Towards systems biology of human pulmonary fibrosis

Abstract

The integrated effect of multiple pathways, molecules, genetic polymorphisms, environmental stimuli, and possible infection determines the lung phenotype in idiopathic pulmonary fibrosis (IPF), a chronic progressive and often lethal lung disease. Systems biology approaches aim to provide a systemwide view of biological process using computational tools and high-throughput technologies. Although much of the analysis of genome-level transcriptional high-resolution profiles of IPF was reductionist, usually focusing on a single factor in the disease process, there are some studies that implement systems approaches. We discuss these analyses and provide examples of the global analysis of IPF, hypersensitivity pneumonitis, and nonspecific interstitial pneumonia. Detailed quantitative phenotyping and correlation with microarray results as well as high-throughput genotyping should provide us with the datasets to implement systems biology approaches in fibrosis research.
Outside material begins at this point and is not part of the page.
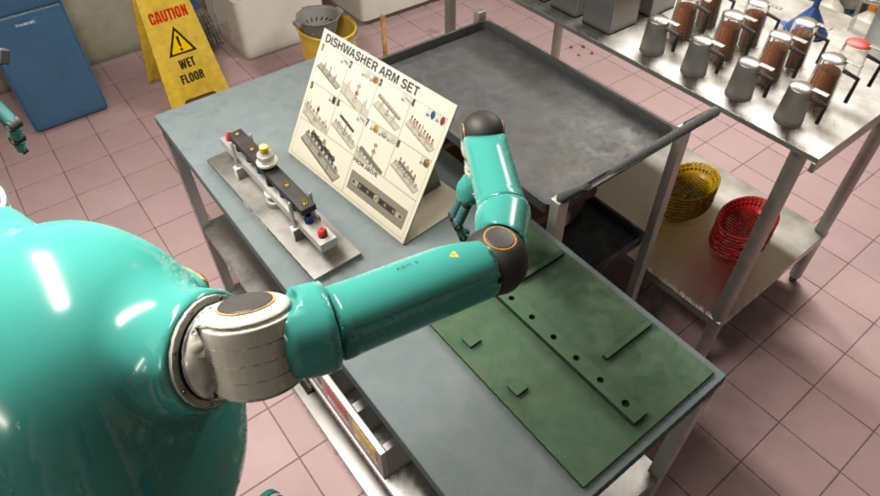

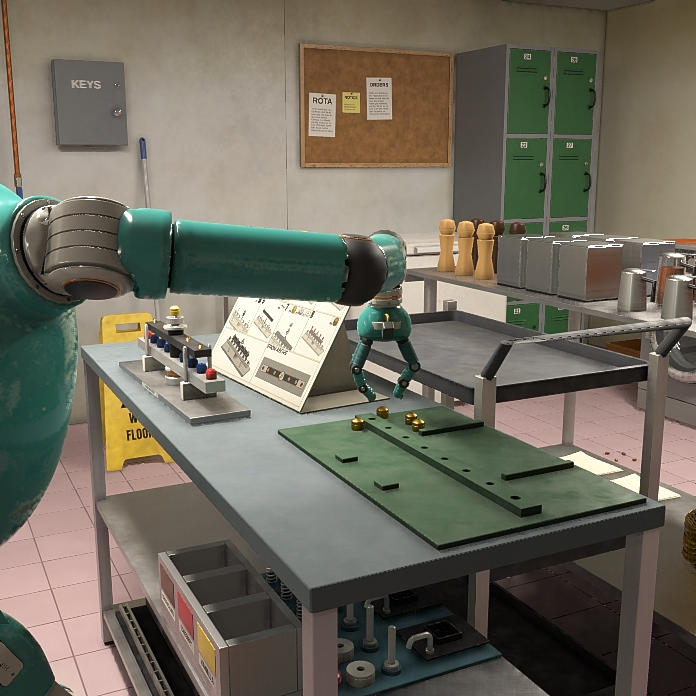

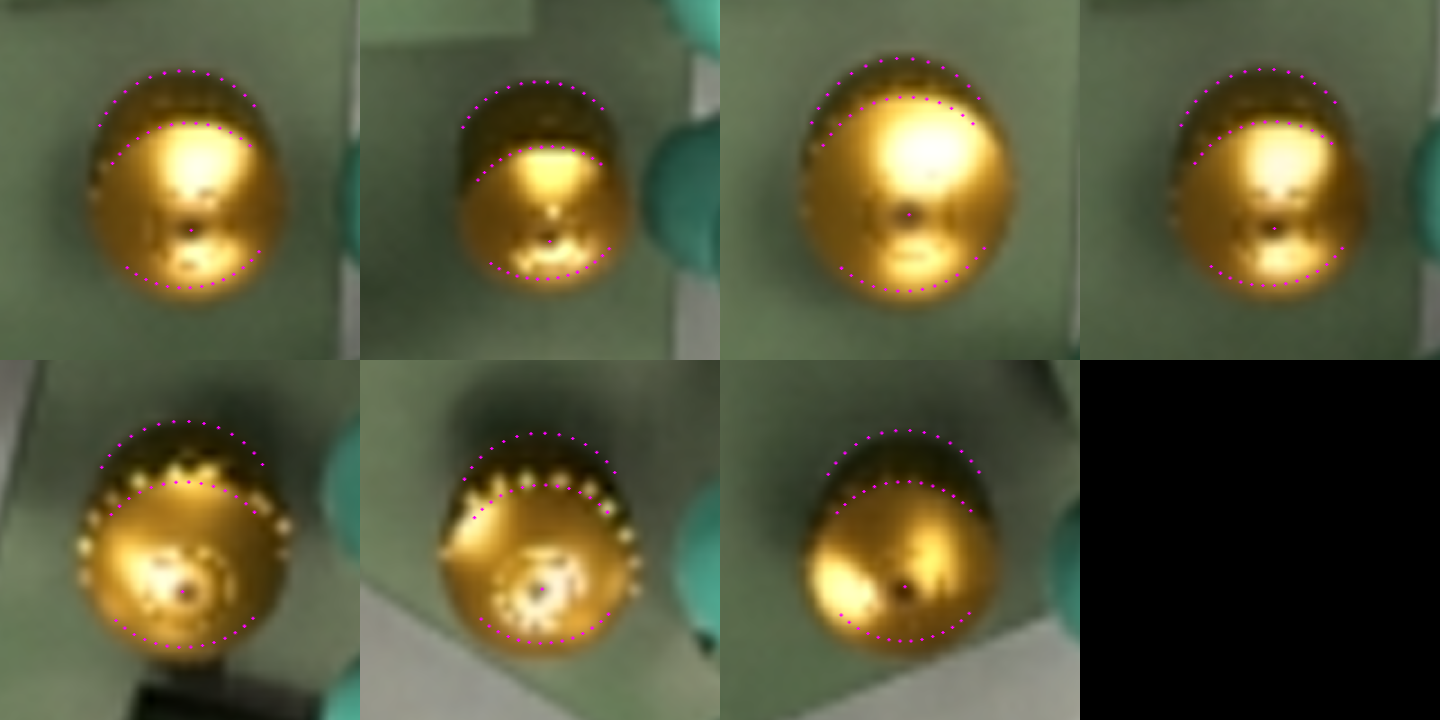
Interdisciplinary teams and training of junior investigators in the vocabulary of systems biology should allow us to use these datasets integratively and generate a global model of human pulmonary fibrosis.

Figure 1.

The iterative nature of systems biology research. Note that every refinement of the model needs additional data generation for retesting of specific hypotheses.

Figure 2.

Functional analysis of genes that distinguish idiopathic pulmonary fibrosis (IPF), nonspecific interstitial pneumonia (NSIP), and hypersensitivity pneumonitis (HP). Filled boxes = enriched annotation. All annotations were statistically significant at a false discovery rate of 5%.